Даниэль только засмеялась и пожала плечами.
— Где ты его спрятала? Отвечай мне! Где? Где?
Увидев, что дверь открыта, Сара сразу же сообразила, что Эдокс спасся бегством.
— Ах, так они меня одурачили! — воскликнула она.
Она вышла на лестницу, стала прислушиваться к тишине, совсем обессилев, еле переводя дыхание. Как бы она хотела умереть сейчас вот, от разрыва сердца, а потом являться к ним по ночам, чтобы они мучились угрызениями совести. И снова перед взором ее предстала картина греха, она увидела перед собой преступное ложе любви, пятна позора повсюду — на стенах, на полу.
И к ней вернулась прежняя ярость; она кинулась к Даниэль, схватила ее за волосы и скрутила их жгутом:
— Ну так я разделаюсь с тобой сама!
— Делайте со мной что хотите, — ответила Даниэль, — я вас ненавижу, я даже не пытаюсь защищаться, но предупреждаю вас, что, как только вы меня отпустите, я позову сюда людей и скажу всем, что вы меня избивали, решив, что я спала с вашим мужем… Ну что же, начинайте! Вы же хорошо знаете, что я не считаю вас за мать!
— Скажи мне по крайней мере, что все это неправда, что он не был твоим любовником, — только это!
— Вы мне не мать. Я вас ненавижу.
— Даниэль! Даниэль! Неужели это могло случиться? Умоляю тебя, скажи мне, что этого не было… Одно только слово — и, клянусь, я тебе поверю.
Она отпустила ее и теперь молила, заломив руки. Даниэль собрала волосы в узел, а потом, глядя баронессе прямо в глаза с презрением и ненавистью, сказала:
— У меня не было детства… Я никогда не чувствовала, что я ваша дочь… Всю жизнь я провела взаперти… Но вот я вернулась, вам больше нельзя было не пускать меня к себе в дом… И что же, в этом доме вы жили с человеком, который занял мое место, который отнял у меня мать. Я только отомстила за себя. А теперь оставьте меня, уйдите отсюда, иначе я позвоню.
— Ах, вот как, проклятое отродье! Ну что же, посмотрим, кто из нас здесь хозяйка. Звонить буду я.
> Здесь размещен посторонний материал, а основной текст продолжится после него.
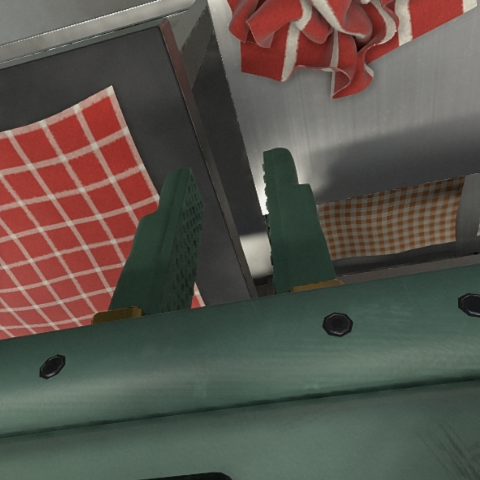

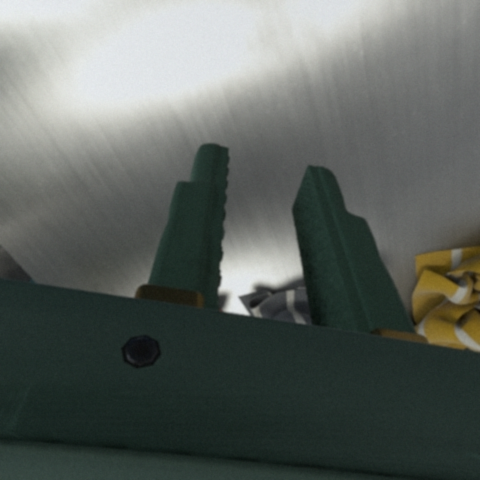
Сара стала ожесточенно нажимать кнопку. Звонок зазвонил прерывисто, громко, не умолкая. Вслед за этим послышались тяжелые шаги. Вошла горничная Даниэль, вся заспанная, застегиваясь на ходу.
— Разбуди сейчас же кучера и скажи ему, чтобы он немедленно явился сюда, — приказала баронесса. — Ступай! А сама можешь ложиться спать. И не смей приходить сюда, пока я не позову… Ну, ступай же!
Через несколько минут в передней послышалось чье-то хриплое дыхание. На пороге появился кучер, толстый, краснощекий и невозмутимый англичанин.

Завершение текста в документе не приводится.